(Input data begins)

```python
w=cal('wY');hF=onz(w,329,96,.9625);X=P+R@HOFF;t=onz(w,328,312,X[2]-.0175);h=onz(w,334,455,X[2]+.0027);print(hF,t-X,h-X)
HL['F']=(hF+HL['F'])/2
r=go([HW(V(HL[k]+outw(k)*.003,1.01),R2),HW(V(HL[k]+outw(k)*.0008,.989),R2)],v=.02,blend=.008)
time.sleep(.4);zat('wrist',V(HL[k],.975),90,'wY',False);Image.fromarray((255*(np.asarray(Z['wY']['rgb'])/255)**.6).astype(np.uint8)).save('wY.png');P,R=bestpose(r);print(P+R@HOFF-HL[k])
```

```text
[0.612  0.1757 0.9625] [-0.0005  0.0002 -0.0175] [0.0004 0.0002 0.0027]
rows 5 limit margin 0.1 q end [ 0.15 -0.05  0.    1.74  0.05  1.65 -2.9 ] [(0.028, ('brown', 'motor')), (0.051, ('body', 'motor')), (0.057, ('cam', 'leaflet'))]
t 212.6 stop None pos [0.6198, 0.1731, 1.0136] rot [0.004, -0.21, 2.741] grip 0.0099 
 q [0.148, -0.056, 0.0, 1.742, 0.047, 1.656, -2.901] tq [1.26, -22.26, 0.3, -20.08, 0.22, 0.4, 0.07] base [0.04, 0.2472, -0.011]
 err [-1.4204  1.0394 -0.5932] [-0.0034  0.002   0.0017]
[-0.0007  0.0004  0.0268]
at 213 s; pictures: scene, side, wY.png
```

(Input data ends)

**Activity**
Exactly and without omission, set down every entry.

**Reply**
```python
w=cal('wY');hF=onz(w,329,96,.9625);X=P+R@HOFF;t=onz(w,328,312,X[2]-.0175);h=onz(w,334,455,X[2]+.0027);print(hF,t-X,h-X)
HL['F']=(hF+HL['F'])/2
r=go([HW(V(HL[k]+outw(k)*.003,1.01),R2),HW(V(HL[k]+outw(k)*.0008,.989),R2)],v=.02,blend=.008)
time.sleep(.4);zat('wrist',V(HL[k],.975),90,'wY',False);Image.fromarray((255*(np.asarray(Z['wY']['rgb'])/255)**.6).astype(np.uint8)).save('wY.png');P,R=bestpose(r);print(P+R@HOFF-HL[k])
```

```text
[0.612  0.1757 0.9625] [-0.0005  0.0002 -0.0175] [0.0004 0.0002 0.0027]
rows 5 limit margin 0.1 q end [ 0.15 -0.05  0.    1.74  0.05  1.65 -2.9 ] [(0.028, ('brown', 'motor')), (0.051, ('body', 'motor')), (0.057, ('cam', 'leaflet'))]
t 212.6 stop None pos [0.6198, 0.1731, 1.0136] rot [0.004, -0.21, 2.741] grip 0.0099 
 q [0.148, -0.056, 0.0, 1.742, 0.047, 1.656, -2.901] tq [1.26, -22.26, 0.3, -20.08, 0.22, 0.4, 0.07] base [0.04, 0.2472, -0.011]
 err [-1.4204  1.0394 -0.5932] [-0.0034  0.002   0.0017]
[-0.0007  0.0004  0.0268]
at 213 s; pictures: scene, side, wY.png
```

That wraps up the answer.